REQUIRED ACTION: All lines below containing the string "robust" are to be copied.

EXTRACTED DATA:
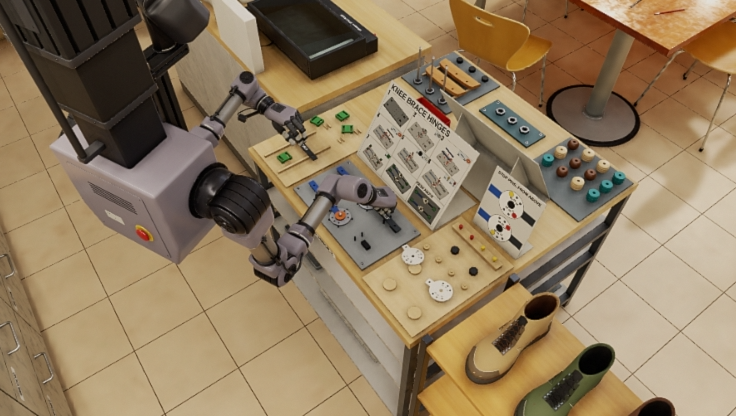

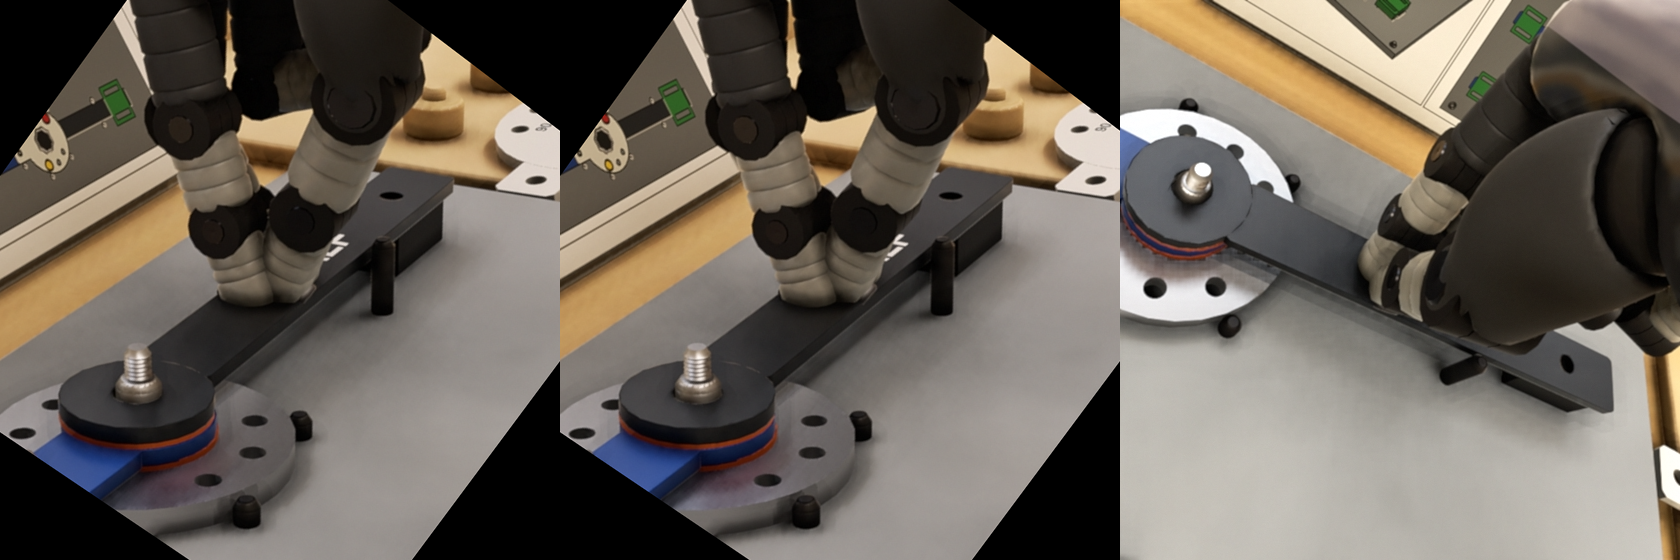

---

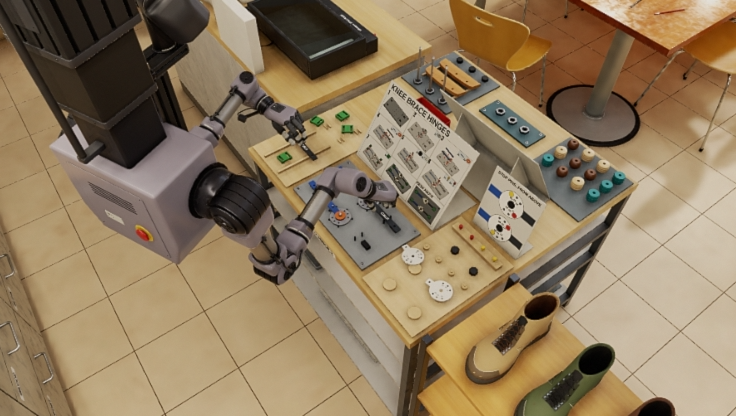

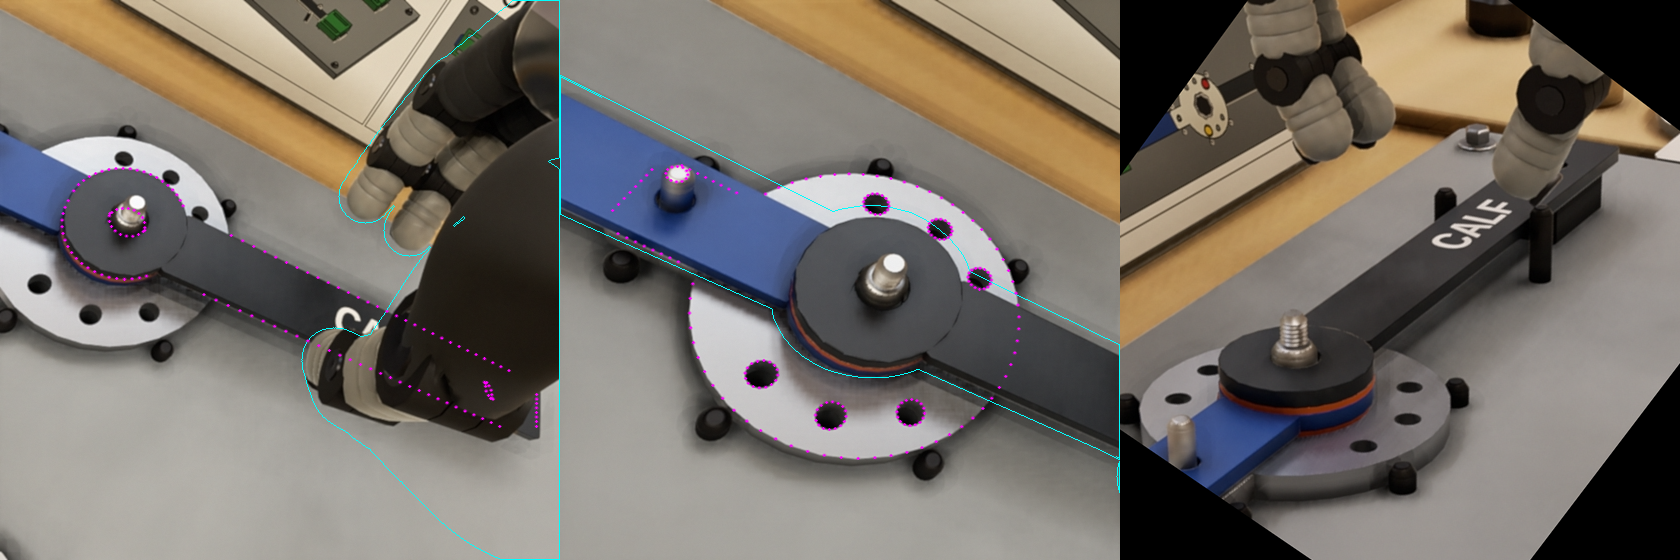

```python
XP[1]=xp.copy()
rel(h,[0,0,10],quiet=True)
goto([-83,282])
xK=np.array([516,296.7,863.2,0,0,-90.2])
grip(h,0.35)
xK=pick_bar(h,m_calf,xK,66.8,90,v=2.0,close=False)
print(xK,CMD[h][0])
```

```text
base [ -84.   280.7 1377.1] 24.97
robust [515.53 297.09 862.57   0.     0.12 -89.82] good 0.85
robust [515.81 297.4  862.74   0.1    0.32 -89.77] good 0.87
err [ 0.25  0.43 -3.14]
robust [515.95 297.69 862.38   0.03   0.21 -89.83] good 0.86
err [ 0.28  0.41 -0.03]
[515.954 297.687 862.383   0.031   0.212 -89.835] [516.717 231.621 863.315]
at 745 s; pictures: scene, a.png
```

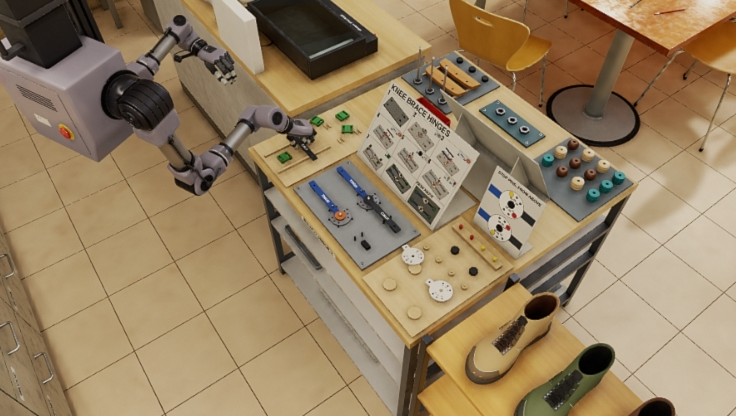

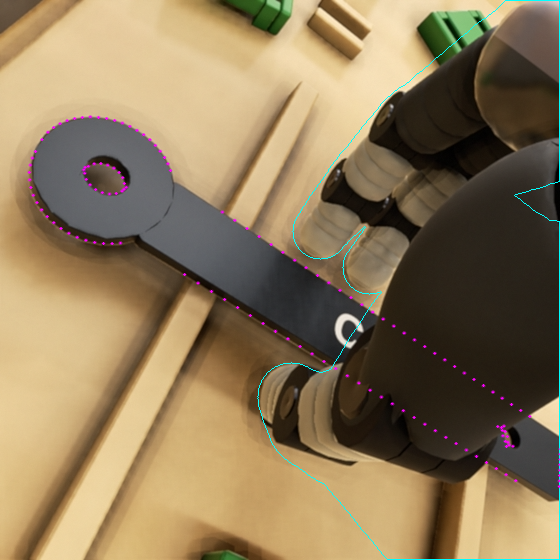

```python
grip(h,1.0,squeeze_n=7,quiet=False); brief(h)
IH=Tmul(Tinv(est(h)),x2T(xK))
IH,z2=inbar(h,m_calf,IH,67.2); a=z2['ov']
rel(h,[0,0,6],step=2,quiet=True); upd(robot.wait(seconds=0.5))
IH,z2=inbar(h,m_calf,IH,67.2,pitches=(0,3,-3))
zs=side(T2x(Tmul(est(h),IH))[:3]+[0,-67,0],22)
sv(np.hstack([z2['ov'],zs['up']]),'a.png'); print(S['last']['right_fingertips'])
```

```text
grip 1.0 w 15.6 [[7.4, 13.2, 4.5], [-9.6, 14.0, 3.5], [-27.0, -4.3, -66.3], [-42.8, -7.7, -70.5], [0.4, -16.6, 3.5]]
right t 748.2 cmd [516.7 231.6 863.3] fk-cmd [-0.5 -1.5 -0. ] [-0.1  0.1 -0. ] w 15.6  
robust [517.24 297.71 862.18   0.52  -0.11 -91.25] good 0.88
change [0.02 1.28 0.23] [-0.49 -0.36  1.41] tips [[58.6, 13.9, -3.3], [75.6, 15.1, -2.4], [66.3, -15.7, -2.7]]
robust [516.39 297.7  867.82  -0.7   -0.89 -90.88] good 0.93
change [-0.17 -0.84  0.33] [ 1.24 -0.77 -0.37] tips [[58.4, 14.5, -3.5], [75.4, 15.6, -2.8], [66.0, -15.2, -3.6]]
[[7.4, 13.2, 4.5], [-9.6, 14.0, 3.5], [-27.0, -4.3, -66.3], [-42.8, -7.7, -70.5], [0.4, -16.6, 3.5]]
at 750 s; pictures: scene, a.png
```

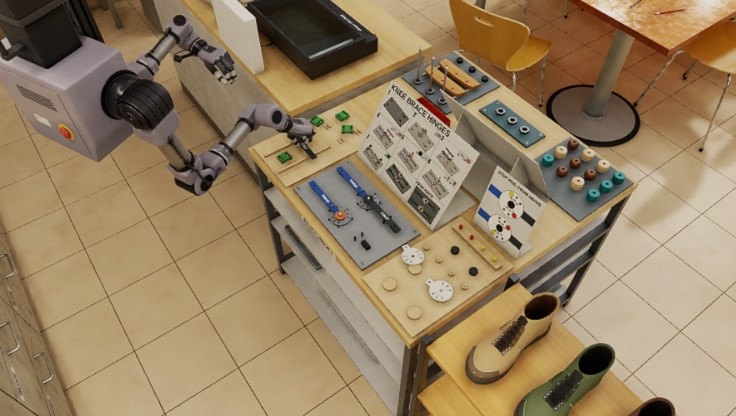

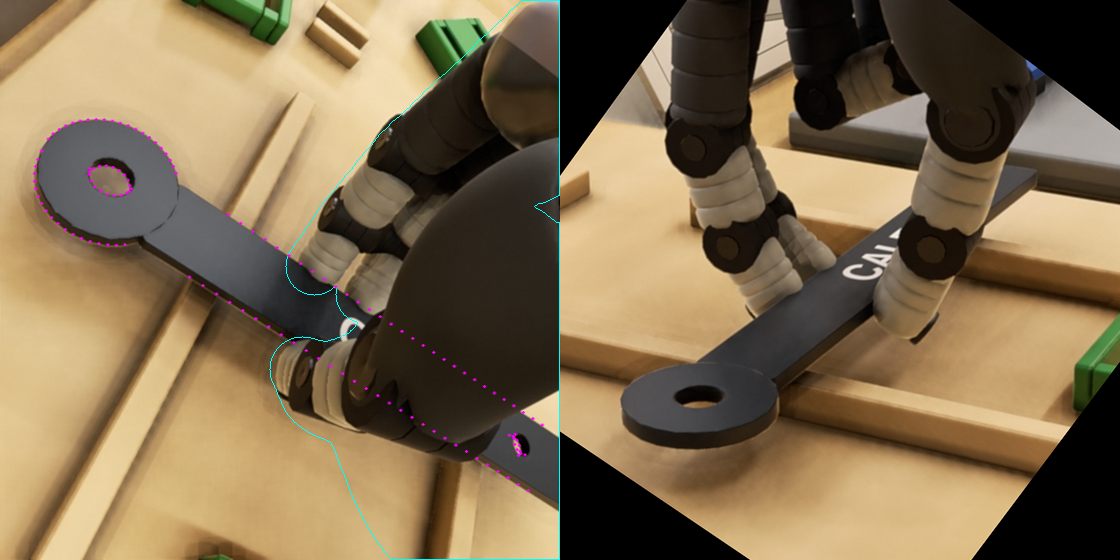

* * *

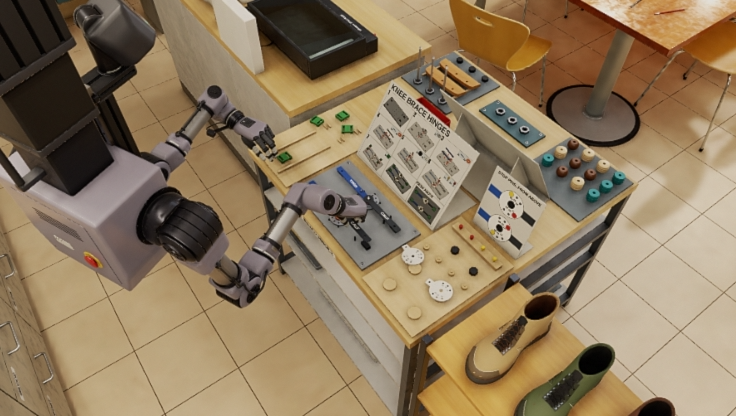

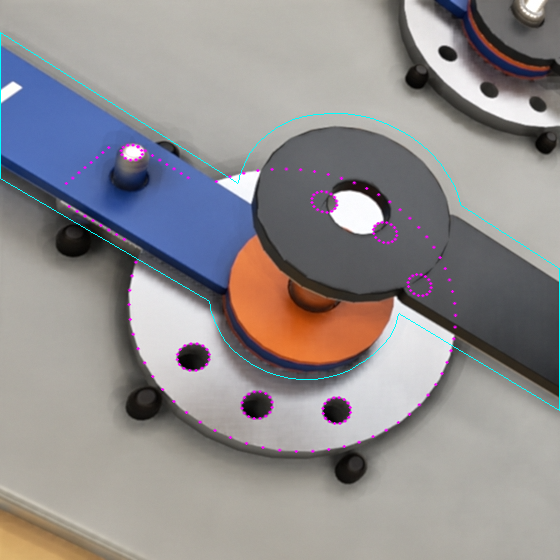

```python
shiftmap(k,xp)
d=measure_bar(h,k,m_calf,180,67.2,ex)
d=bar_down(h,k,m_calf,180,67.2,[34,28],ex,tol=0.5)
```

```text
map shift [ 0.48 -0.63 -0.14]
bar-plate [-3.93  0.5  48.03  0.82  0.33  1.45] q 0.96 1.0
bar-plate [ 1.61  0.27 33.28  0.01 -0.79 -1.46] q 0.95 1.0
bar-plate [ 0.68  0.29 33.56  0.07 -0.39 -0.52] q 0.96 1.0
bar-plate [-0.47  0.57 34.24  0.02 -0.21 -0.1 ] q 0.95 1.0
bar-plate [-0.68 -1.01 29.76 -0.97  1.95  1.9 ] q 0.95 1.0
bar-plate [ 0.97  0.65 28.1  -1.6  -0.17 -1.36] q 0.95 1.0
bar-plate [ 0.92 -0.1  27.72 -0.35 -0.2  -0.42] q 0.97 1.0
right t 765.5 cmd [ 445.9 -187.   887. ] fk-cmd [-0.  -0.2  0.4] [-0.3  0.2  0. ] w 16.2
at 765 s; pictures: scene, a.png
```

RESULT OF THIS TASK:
robust [515.53 297.09 862.57   0.     0.12 -89.82] good 0.85
robust [515.81 297.4  862.74   0.1    0.32 -89.77] good 0.87
robust [515.95 297.69 862.38   0.03   0.21 -89.83] good 0.86
robust [517.24 297.71 862.18   0.52  -0.11 -91.25] good 0.88
robust [516.39 297.7  867.82  -0.7   -0.89 -90.88] good 0.93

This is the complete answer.